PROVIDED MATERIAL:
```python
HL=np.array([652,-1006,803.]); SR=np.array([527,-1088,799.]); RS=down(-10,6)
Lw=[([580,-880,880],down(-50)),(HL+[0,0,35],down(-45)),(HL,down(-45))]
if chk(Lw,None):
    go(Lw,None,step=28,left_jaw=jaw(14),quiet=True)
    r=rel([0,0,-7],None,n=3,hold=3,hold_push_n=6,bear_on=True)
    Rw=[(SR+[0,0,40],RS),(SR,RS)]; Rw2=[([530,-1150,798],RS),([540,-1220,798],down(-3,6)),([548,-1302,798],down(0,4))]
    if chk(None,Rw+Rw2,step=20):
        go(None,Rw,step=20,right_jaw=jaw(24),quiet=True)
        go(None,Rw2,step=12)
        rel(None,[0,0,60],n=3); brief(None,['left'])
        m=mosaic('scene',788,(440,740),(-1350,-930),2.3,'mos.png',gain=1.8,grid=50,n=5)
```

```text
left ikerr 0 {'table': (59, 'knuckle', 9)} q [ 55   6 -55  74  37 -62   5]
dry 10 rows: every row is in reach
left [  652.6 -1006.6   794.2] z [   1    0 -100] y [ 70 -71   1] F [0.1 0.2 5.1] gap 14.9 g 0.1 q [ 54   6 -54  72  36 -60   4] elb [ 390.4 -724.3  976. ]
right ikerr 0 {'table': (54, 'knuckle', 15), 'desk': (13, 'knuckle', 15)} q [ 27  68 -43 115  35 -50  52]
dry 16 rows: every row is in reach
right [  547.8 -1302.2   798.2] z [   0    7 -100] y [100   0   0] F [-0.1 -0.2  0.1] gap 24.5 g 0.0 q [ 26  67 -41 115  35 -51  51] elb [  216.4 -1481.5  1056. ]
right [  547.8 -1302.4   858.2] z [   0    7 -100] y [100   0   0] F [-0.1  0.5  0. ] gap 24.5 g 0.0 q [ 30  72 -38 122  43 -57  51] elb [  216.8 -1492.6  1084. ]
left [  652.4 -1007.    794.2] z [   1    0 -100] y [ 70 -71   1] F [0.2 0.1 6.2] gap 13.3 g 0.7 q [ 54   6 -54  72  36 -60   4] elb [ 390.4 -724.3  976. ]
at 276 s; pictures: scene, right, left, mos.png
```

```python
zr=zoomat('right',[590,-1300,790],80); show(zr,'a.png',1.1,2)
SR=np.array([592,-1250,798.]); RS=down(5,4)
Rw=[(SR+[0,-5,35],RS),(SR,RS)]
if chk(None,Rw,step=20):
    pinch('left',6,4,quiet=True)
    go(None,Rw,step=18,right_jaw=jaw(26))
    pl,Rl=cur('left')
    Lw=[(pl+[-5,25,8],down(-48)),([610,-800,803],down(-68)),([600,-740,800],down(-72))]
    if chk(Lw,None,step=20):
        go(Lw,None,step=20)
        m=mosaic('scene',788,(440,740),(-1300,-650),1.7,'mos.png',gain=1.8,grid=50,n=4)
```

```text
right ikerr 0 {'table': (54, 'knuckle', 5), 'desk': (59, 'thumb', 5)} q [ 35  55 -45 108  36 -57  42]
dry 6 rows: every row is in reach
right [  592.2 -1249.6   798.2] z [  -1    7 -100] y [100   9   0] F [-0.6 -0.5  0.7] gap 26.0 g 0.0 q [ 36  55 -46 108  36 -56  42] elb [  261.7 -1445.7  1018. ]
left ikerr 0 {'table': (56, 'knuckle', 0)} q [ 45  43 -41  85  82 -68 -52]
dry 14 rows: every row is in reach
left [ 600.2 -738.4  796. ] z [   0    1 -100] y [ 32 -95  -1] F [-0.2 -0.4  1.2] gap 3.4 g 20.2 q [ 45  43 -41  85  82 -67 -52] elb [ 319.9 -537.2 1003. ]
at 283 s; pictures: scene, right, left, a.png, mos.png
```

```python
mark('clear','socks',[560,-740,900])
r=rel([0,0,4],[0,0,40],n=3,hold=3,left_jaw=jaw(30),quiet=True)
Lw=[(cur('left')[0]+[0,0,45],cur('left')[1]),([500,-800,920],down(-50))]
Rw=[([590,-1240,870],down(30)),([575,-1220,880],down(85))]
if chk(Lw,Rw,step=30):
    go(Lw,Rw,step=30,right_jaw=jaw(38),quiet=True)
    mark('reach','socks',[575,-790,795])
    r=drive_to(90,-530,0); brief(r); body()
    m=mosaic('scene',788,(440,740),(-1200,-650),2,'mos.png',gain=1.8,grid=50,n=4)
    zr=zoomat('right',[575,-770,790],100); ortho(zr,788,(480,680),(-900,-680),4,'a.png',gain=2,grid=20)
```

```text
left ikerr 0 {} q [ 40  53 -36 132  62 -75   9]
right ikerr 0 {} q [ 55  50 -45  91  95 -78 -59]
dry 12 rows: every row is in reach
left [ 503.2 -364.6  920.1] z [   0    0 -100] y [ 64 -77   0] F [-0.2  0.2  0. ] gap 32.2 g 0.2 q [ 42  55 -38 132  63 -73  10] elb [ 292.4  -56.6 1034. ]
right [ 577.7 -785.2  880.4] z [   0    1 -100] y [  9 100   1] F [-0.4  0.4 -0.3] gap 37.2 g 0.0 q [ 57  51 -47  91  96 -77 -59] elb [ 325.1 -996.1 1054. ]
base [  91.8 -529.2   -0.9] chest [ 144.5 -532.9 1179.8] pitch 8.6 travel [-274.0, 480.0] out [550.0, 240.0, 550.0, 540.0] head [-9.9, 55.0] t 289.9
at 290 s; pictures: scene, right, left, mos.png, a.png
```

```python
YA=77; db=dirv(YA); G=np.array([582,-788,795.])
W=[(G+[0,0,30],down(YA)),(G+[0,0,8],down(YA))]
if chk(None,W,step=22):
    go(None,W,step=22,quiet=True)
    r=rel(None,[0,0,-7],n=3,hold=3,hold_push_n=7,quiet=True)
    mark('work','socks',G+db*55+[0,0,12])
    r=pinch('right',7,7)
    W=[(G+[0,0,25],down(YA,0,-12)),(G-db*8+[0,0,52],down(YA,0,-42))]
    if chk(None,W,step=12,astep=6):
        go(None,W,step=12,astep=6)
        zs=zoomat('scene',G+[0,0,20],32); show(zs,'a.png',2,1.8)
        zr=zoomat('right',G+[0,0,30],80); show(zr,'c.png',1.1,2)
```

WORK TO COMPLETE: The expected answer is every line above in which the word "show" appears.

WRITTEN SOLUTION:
zr=zoomat('right',[590,-1300,790],80); show(zr,'a.png',1.1,2)
        zs=zoomat('scene',G+[0,0,20],32); show(zs,'a.png',2,1.8)
        zr=zoomat('right',G+[0,0,30],80); show(zr,'c.png',1.1,2)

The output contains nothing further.